Subarray Sum Equals K

Subarray Sum Equals K is a prefix-sum counting problem. Instead of checking every subarray, keep counts of prefix sums already seen and ask: "How many earlier prefixes would make the current subarray sum equal to k?"

Problem

Given an integer array nums and an integer k, return the total number of continuous subarrays whose sum equals k.

The array can contain positive numbers, negative numbers, and zeroes. That is why a sliding window is not reliable here.

Core Idea

Let prefix[i] be the sum from index 0 through index i.

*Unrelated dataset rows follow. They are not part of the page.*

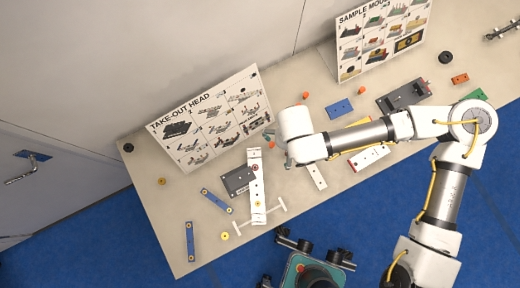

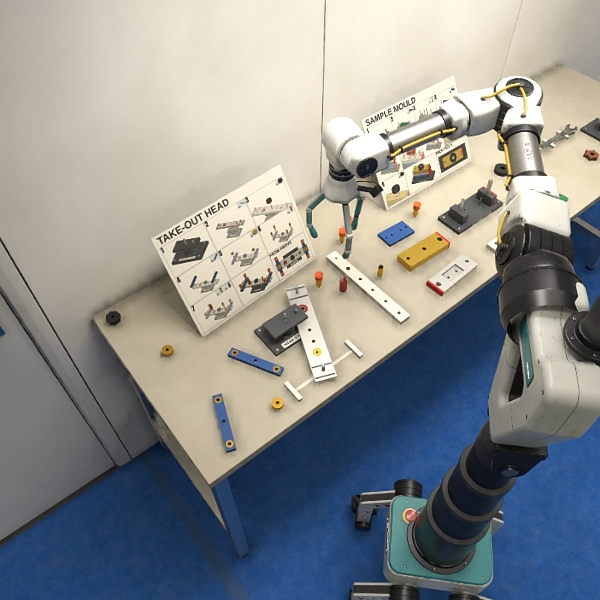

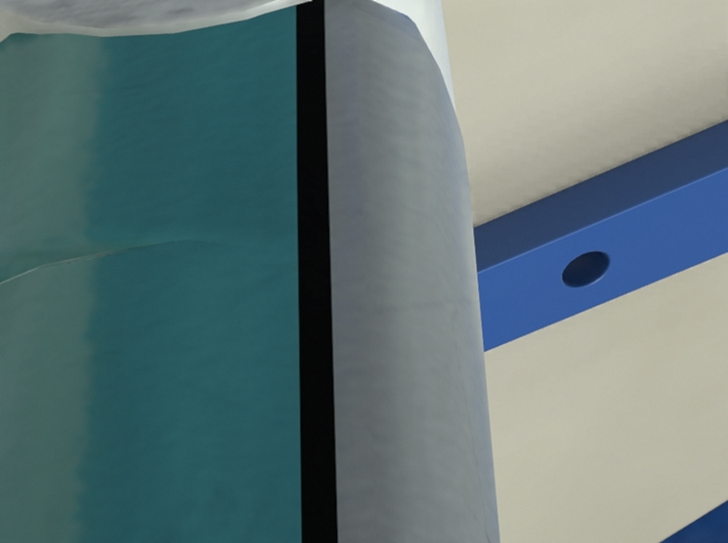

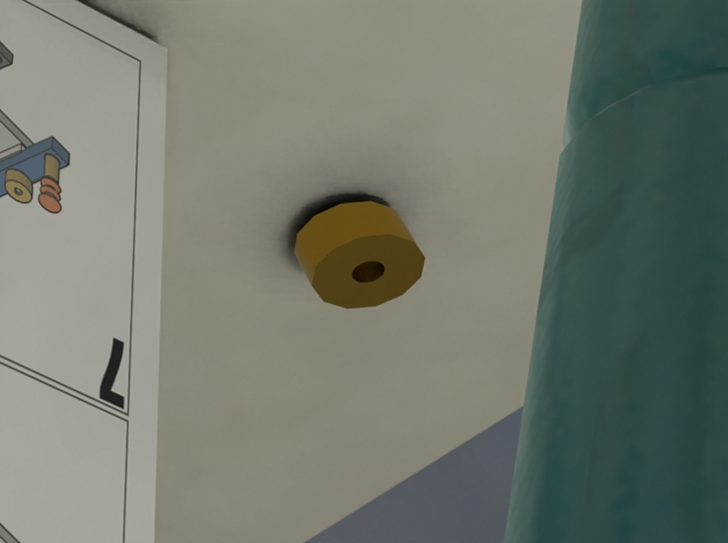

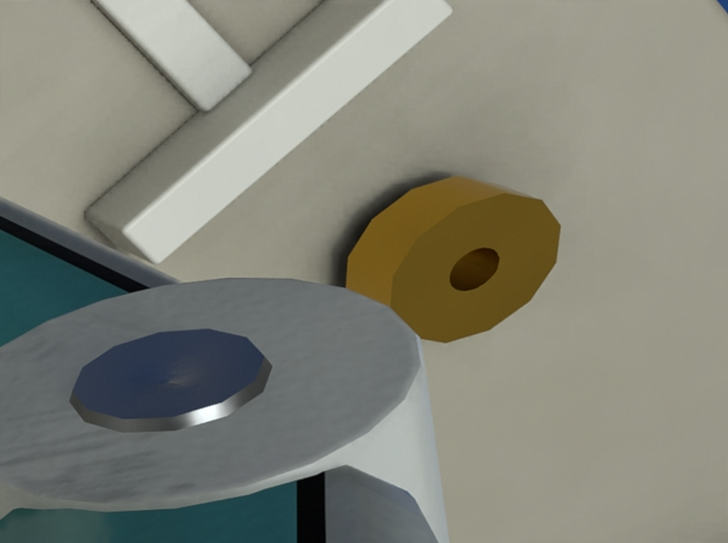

For a subarray from j to i:

sum(j..i) = prefix[i] - prefix[j - 1]

We want:

prefix[i] - prefix[j - 1] = k

Rearrange it:

prefix[j - 1] = prefix[i] - k

So at each index, after computing the current prefix sum, count how many earlier prefix sums equal currentPrefix - k.

First Attempt

public int subarraySum(int[] nums, int k) {
    int n = nums.length;

    Map<Integer, Integer> sum = new HashMap<>();
    sum.put(0, 1);
    int currSum = 0;
    int count = 0;

    for (int i = 0; i < n; i++) {
        currSum += nums[i];

        int check = currSum - k;

        if (sum.containsKey(check)) count += sum.get(check);

        sum.put(currSum, sum.getOrDefault(currSum, 0) + 1);
    }

    return count;
}

This is already the right algorithm. The key detail is sum.put(0, 1), which handles subarrays that start at index 0.

Example:

nums = [3]
k = 3

At index 0, currSum = 3, so check = 0. The initial prefix count says one empty prefix existed before the array started, so the answer becomes 1.

Clean Version

import java.util.HashMap;
import java.util.Map;

class Solution {
    public int subarraySum(int[] nums, int k) {
        Map<Integer, Integer> prefixCounts = new HashMap<>();
        prefixCounts.put(0, 1);

        int currentPrefix = 0;
        int count = 0;

        for (int num : nums) {
            currentPrefix += num;

            int neededPrefix = currentPrefix - k;
            count += prefixCounts.getOrDefault(neededPrefix, 0);

            prefixCounts.put(
                currentPrefix,
                prefixCounts.getOrDefault(currentPrefix, 0) + 1
            );
        }

        return count;
    }
}

This version keeps the same logic but names the map by what it stores: counts of prefix sums.

Walkthrough

Input:

nums = [1, 1, 1]
k = 2

Initial state:

prefixCounts = {0=1}
currentPrefix = 0
count = 0

Steps:

num	currentPrefix	neededPrefix	prefixCounts before update	count
1	1	-1	`{0=1}`	0
1	2	0	`{0=1, 1=1}`	1
1	3	1	`{0=1, 1=1, 2=1}`	2

The two matching subarrays are:

[1, 1] at indices 0..1
[1, 1] at indices 1..2

Why Counts Matter

The map stores counts, not just whether a prefix sum exists.

Example:

nums = [0, 0]
k = 0

Every zero-length difference between prefix sums creates a valid subarray:

[0] at index 0
[0] at index 1
[0, 0] at indices 0..1

The answer is 3. A set would lose the duplicate prefix sums and undercount.

Complexity

Approach	Time	Space
Check every subarray	`O(n^2)`	`O(1)`
Prefix sum counts	`O(n)`	`O(n)`

Takeaways

Prefix sums turn subarray-sum questions into difference questions.
At each index, look for currentPrefix - k among earlier prefix sums.
Store counts because the same prefix sum can appear multiple times.
Initialize the map with 0 -> 1 to count subarrays starting at index 0.